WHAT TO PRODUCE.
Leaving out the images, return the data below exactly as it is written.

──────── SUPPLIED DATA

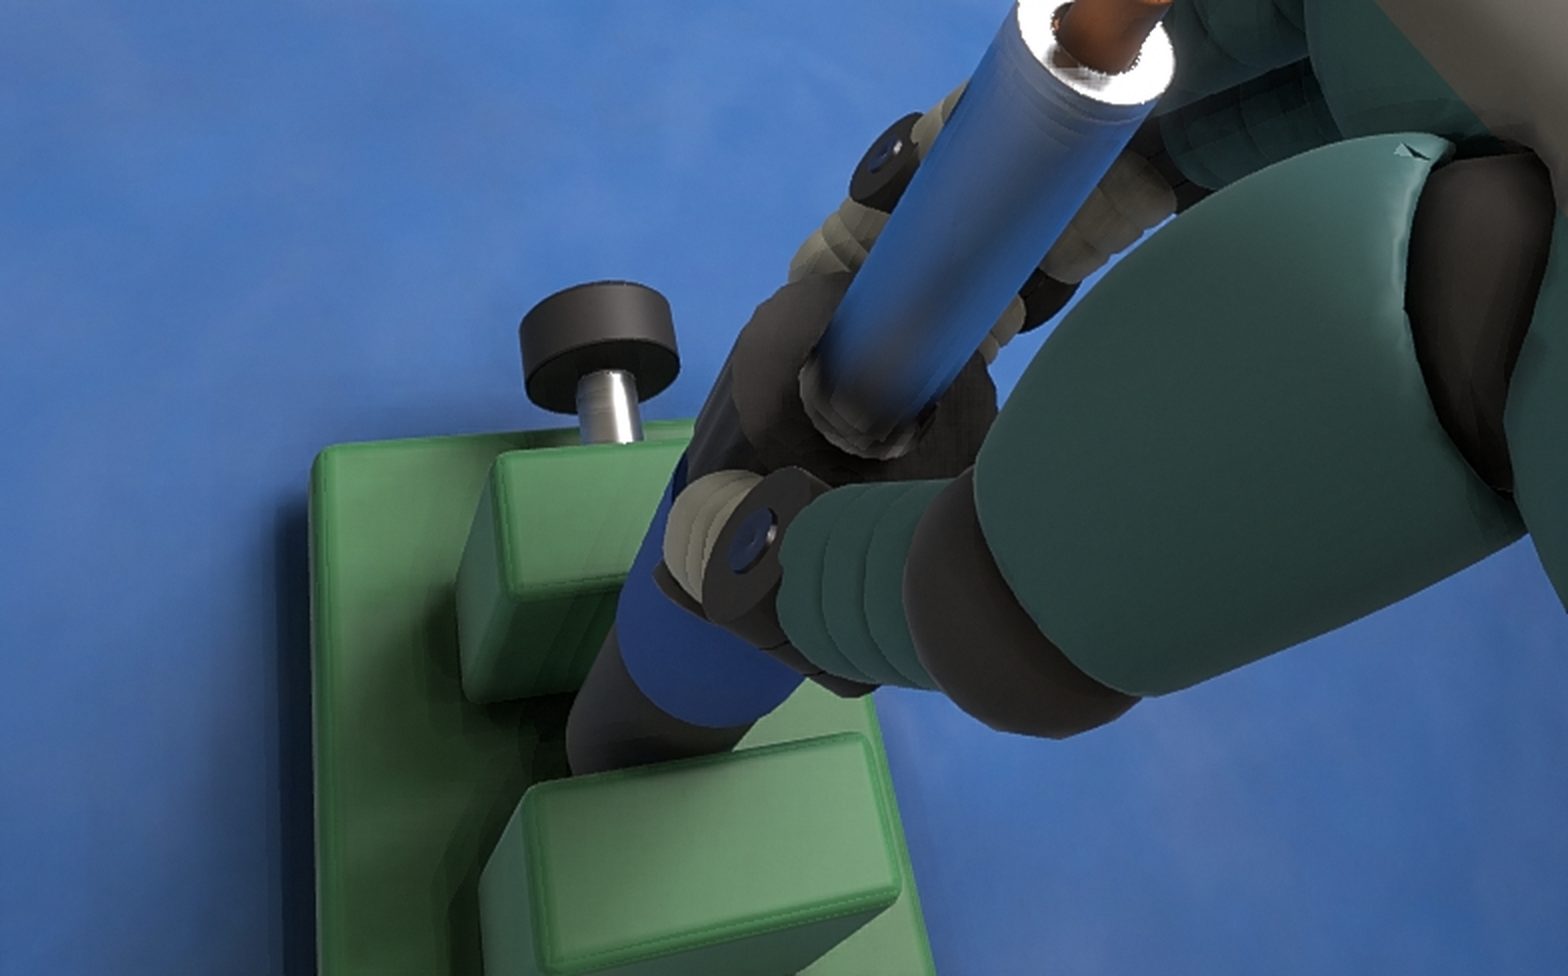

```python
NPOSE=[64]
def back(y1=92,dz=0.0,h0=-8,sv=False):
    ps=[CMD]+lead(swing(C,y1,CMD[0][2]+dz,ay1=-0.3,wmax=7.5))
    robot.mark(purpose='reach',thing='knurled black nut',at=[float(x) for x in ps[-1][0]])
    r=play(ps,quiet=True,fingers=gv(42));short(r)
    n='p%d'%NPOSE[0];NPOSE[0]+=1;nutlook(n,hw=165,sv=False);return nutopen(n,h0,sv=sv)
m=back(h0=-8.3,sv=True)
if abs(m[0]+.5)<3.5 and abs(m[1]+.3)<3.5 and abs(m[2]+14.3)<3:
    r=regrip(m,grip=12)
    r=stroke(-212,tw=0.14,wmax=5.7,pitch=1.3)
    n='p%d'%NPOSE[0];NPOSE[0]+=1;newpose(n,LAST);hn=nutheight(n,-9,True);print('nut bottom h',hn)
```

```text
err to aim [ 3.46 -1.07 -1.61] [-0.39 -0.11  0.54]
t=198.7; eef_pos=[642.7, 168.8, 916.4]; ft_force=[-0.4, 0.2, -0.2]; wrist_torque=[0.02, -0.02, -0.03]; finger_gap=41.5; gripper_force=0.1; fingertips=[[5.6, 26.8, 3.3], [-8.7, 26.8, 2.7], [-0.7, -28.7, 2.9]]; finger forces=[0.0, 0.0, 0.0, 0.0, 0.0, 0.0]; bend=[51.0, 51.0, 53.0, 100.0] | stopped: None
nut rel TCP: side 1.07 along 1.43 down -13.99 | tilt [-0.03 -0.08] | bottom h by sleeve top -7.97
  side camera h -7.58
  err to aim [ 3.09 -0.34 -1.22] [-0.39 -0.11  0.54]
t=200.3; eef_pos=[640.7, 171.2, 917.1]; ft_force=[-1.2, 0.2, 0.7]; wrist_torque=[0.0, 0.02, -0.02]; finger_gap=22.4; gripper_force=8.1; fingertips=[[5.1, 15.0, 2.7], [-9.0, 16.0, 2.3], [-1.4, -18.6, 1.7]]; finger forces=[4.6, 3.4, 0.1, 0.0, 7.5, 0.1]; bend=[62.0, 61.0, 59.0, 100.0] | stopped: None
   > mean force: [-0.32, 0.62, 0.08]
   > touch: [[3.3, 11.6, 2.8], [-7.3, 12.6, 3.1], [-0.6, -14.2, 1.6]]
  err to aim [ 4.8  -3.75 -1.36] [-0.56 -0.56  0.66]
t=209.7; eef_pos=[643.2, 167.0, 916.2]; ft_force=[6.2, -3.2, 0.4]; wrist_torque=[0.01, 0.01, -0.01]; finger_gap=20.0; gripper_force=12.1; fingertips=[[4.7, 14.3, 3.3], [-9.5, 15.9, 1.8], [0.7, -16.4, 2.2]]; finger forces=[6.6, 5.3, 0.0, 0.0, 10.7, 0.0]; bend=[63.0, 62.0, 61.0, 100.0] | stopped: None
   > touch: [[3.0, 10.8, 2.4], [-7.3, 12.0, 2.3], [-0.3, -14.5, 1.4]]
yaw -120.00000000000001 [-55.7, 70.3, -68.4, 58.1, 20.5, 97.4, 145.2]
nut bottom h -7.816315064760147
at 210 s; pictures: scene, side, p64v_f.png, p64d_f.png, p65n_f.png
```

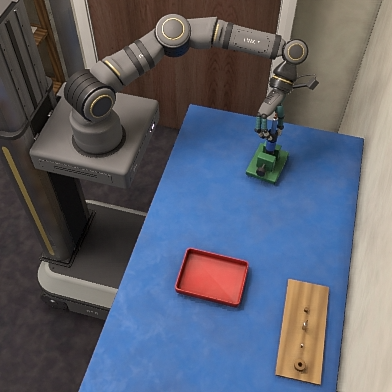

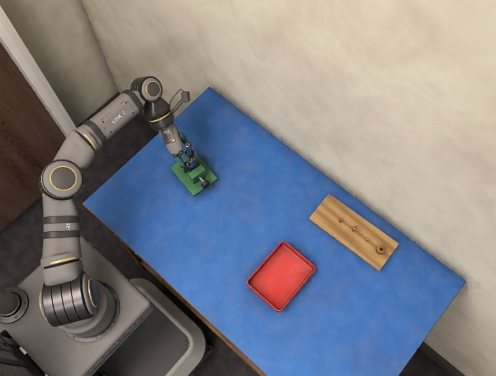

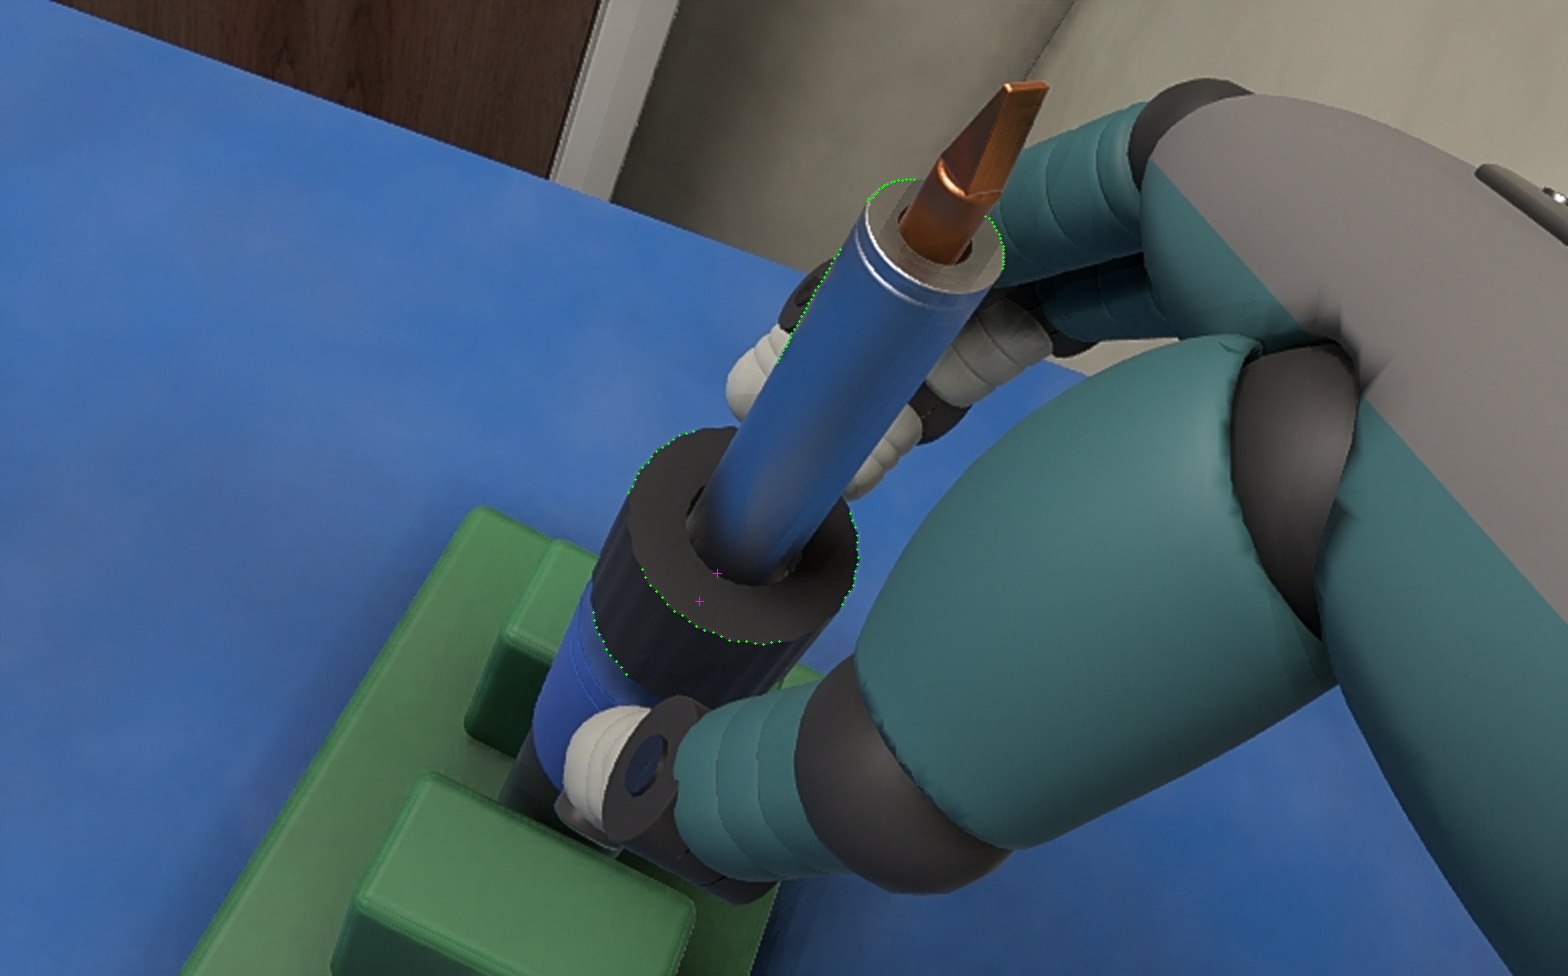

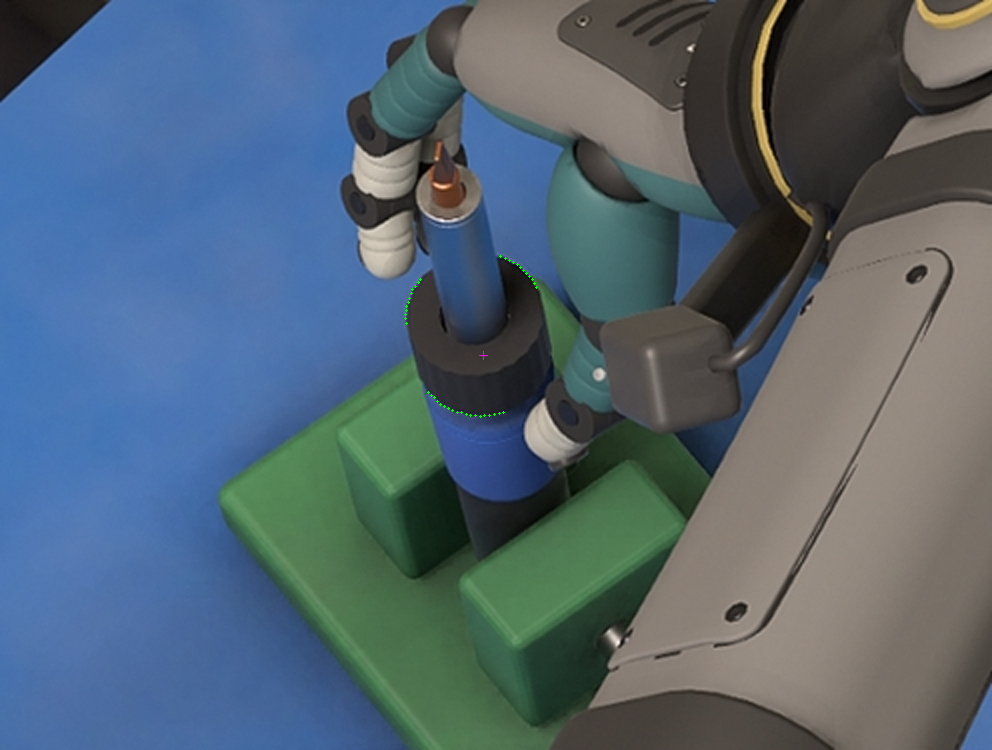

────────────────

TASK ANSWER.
```python
NPOSE=[64]
def back(y1=92,dz=0.0,h0=-8,sv=False):
    ps=[CMD]+lead(swing(C,y1,CMD[0][2]+dz,ay1=-0.3,wmax=7.5))
    robot.mark(purpose='reach',thing='knurled black nut',at=[float(x) for x in ps[-1][0]])
    r=play(ps,quiet=True,fingers=gv(42));short(r)
    n='p%d'%NPOSE[0];NPOSE[0]+=1;nutlook(n,hw=165,sv=False);return nutopen(n,h0,sv=sv)
m=back(h0=-8.3,sv=True)
if abs(m[0]+.5)<3.5 and abs(m[1]+.3)<3.5 and abs(m[2]+14.3)<3:
    r=regrip(m,grip=12)
    r=stroke(-212,tw=0.14,wmax=5.7,pitch=1.3)
    n='p%d'%NPOSE[0];NPOSE[0]+=1;newpose(n,LAST);hn=nutheight(n,-9,True);print('nut bottom h',hn)
```

```text
err to aim [ 3.46 -1.07 -1.61] [-0.39 -0.11  0.54]
t=198.7; eef_pos=[642.7, 168.8, 916.4]; ft_force=[-0.4, 0.2, -0.2]; wrist_torque=[0.02, -0.02, -0.03]; finger_gap=41.5; gripper_force=0.1; fingertips=[[5.6, 26.8, 3.3], [-8.7, 26.8, 2.7], [-0.7, -28.7, 2.9]]; finger forces=[0.0, 0.0, 0.0, 0.0, 0.0, 0.0]; bend=[51.0, 51.0, 53.0, 100.0] | stopped: None
nut rel TCP: side 1.07 along 1.43 down -13.99 | tilt [-0.03 -0.08] | bottom h by sleeve top -7.97
  side camera h -7.58
  err to aim [ 3.09 -0.34 -1.22] [-0.39 -0.11  0.54]
t=200.3; eef_pos=[640.7, 171.2, 917.1]; ft_force=[-1.2, 0.2, 0.7]; wrist_torque=[0.0, 0.02, -0.02]; finger_gap=22.4; gripper_force=8.1; fingertips=[[5.1, 15.0, 2.7], [-9.0, 16.0, 2.3], [-1.4, -18.6, 1.7]]; finger forces=[4.6, 3.4, 0.1, 0.0, 7.5, 0.1]; bend=[62.0, 61.0, 59.0, 100.0] | stopped: None
   > mean force: [-0.32, 0.62, 0.08]
   > touch: [[3.3, 11.6, 2.8], [-7.3, 12.6, 3.1], [-0.6, -14.2, 1.6]]
  err to aim [ 4.8  -3.75 -1.36] [-0.56 -0.56  0.66]
t=209.7; eef_pos=[643.2, 167.0, 916.2]; ft_force=[6.2, -3.2, 0.4]; wrist_torque=[0.01, 0.01, -0.01]; finger_gap=20.0; gripper_force=12.1; fingertips=[[4.7, 14.3, 3.3], [-9.5, 15.9, 1.8], [0.7, -16.4, 2.2]]; finger forces=[6.6, 5.3, 0.0, 0.0, 10.7, 0.0]; bend=[63.0, 62.0, 61.0, 100.0] | stopped: None
   > touch: [[3.0, 10.8, 2.4], [-7.3, 12.0, 2.3], [-0.3, -14.5, 1.4]]
yaw -120.00000000000001 [-55.7, 70.3, -68.4, 58.1, 20.5, 97.4, 145.2]
nut bottom h -7.816315064760147
at 210 s; pictures: scene, side, p64v_f.png, p64d_f.png, p65n_f.png
```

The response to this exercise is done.